My colleague on the Counterterrorism Blog, Zachary Abuza gives a good summary of some of the other ties: Ramzi Yousef, who was involved in the first World Trade Center bombing and the mastermind of an elaborate scheme to down airliners and kill the Pope John Paul II in Manila; and the links of Mohammad Jamal Khalifa, Osama bin Laden's brother-in-law, to the plot while head of the IIRO in the Philippines.

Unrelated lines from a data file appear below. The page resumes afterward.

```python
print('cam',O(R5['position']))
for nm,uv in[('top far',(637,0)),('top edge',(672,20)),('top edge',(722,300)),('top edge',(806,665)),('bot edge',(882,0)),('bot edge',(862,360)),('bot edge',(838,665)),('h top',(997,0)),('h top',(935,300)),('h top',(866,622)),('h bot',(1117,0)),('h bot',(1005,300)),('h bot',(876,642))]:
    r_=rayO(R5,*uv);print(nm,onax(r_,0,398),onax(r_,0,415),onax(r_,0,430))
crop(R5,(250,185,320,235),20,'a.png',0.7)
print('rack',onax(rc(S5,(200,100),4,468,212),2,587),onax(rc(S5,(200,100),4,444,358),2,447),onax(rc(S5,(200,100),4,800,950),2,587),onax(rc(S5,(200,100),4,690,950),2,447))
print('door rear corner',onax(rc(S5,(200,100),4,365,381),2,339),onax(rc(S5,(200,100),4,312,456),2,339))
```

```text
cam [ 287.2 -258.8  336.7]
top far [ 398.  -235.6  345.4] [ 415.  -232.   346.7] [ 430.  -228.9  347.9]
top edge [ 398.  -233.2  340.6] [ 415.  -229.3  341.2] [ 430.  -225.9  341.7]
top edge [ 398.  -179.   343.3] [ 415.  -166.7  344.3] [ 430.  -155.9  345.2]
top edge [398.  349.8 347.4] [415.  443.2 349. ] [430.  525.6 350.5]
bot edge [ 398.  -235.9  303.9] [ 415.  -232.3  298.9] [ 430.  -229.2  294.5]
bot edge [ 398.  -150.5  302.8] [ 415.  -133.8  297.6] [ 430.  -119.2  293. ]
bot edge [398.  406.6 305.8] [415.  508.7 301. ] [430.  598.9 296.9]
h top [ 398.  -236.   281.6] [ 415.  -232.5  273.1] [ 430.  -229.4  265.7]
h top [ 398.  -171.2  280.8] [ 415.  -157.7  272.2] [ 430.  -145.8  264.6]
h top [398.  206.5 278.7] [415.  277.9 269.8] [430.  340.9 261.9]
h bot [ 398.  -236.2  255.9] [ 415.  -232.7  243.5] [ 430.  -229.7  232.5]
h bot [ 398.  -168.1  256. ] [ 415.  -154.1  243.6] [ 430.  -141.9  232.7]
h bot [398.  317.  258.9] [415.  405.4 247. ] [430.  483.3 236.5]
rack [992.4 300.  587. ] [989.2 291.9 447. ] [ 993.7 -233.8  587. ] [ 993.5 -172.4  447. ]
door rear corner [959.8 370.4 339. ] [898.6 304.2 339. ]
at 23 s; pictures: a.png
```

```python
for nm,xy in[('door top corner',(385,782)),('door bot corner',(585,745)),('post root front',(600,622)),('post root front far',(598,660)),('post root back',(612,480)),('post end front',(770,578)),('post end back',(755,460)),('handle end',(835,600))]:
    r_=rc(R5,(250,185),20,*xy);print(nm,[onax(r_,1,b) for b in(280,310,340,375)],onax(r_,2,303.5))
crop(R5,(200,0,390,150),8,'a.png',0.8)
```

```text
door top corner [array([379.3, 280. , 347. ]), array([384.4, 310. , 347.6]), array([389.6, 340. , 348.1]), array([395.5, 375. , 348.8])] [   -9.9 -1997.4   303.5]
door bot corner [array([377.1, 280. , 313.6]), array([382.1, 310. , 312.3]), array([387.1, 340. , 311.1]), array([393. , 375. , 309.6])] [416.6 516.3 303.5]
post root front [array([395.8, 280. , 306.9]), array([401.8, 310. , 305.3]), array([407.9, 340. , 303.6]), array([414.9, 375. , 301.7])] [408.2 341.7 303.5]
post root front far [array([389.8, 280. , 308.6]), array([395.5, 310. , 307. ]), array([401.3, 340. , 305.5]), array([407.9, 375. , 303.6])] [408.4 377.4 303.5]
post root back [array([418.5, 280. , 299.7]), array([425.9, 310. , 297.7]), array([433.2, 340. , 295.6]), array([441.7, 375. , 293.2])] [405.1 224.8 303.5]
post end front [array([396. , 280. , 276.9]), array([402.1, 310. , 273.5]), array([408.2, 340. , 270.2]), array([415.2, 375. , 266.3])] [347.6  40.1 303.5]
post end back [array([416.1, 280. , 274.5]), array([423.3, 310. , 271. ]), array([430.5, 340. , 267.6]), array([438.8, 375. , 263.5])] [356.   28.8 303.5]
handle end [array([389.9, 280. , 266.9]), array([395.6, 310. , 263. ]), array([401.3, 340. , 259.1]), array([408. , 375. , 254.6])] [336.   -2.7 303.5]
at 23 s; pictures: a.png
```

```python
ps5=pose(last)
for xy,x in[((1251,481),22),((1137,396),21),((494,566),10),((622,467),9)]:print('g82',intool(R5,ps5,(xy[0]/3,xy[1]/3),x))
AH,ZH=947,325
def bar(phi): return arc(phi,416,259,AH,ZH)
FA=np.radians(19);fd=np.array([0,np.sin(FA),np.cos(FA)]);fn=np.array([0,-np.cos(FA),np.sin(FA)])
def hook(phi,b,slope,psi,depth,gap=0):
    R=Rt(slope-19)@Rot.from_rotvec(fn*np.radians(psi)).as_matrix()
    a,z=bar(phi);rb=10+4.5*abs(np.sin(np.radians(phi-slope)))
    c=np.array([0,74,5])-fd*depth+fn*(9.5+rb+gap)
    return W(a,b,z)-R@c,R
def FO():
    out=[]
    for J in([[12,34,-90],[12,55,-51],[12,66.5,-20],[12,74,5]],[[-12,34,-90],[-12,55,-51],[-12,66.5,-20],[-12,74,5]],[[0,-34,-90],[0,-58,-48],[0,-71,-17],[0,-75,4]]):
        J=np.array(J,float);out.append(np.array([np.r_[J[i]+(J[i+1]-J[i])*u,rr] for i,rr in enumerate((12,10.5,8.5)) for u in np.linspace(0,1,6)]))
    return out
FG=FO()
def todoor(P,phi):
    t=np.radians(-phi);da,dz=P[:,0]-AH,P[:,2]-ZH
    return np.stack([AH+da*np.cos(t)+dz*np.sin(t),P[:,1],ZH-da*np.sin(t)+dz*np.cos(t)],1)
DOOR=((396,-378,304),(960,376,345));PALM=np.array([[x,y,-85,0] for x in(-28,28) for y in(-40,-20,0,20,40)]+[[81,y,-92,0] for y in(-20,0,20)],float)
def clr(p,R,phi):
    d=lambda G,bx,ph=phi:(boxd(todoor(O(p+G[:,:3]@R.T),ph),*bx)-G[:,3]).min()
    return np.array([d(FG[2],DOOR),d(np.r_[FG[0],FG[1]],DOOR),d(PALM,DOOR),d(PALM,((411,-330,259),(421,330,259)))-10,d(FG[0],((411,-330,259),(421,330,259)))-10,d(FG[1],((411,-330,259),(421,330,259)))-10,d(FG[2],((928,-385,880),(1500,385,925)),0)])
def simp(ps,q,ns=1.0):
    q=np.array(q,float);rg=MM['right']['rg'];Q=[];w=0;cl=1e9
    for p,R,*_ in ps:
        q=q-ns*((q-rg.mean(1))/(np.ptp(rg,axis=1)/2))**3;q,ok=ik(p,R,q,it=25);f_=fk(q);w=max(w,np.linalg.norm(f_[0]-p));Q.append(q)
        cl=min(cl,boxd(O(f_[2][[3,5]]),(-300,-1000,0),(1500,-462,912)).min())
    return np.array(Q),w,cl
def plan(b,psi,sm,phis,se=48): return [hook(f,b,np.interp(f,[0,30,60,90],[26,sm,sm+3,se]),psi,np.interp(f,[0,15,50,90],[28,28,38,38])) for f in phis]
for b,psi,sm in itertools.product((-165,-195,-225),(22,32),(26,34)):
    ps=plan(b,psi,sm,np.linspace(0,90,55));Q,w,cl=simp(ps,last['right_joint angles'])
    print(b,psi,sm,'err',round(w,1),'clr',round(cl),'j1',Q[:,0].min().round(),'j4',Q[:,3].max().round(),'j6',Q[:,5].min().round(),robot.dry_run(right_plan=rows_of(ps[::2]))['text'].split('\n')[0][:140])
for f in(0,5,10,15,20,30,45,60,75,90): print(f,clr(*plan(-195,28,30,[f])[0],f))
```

It would seem that all of that would have been ample reason to designate the IIRO, in its entirety, some time ago. That it is happening now gives more sorrow than joy, showing how slow the going is against Islamist groups that can and have been clearly identified a long time ago.
POSTED BY DOUGLAS FARAH
By Holding its Own, Hezbollah Shows Difficulties Ahead
By holding out two weeks longer than the nations that attacked Israel during the Six-Day War, Hezbollah has proven itself to be a formidable military force that has spent recent years increasing its wartime capacity and training even as it was projecting a more moderate image of a party in government.

Granted, the military success to date is built partly on the willingness to hide among the civilian population, in part giving rise to the horrendous civilian toll in the conflict. Nor is Hezbollah capable or seeking to destroy the nation of Israel. Its objectives and means are more limited than the more grandiose plans of previous nations to wage war there.

But when the dust clears at the end of each day, Hezbollah is there, against one of the most formidable armies in the world, fighting on familiar terrain, not far from home.

The double game was not unknown to Israel and others watching the region, but the amount of arms amassed, the constant upgrades of the group's capacity and the training show the dangers that non-state actors pose, especially if they enjoy a high level of state support. These groups often fare better than state militaries, have more flexibility and the ability to break down into small, self-contained units that are not bound by the rules and conventions of states.

The skill of formidable groups like Hezbollah, the Revolutionary Armed Forces of Colombia (FARC) and other groups-perhaps even including the core al Qaeda group- is often underestimated in calculating the groups' capacity and capability.

The ability of these groups to raise, manage and hide large streams of revenue, engage in political games and build clandestine structures is routinely downplayed, on the assumption that somehow these groups do not have the personnel or intelligence to engage in these types of sophisticated strategies. And routinely these groups surprise with the strength and capabilities.

Hezbollah's ability to endure the Israeli pounding is also projecting an image of heroism in the Shi'ite world, a sign that the IDF is not invincible, that standing and fighting is an option. And that is a dangerous precedent both for the region and groups beyond the Middle East who may want to test the reactions of states. We are woefully unprepared to deal with the challenge.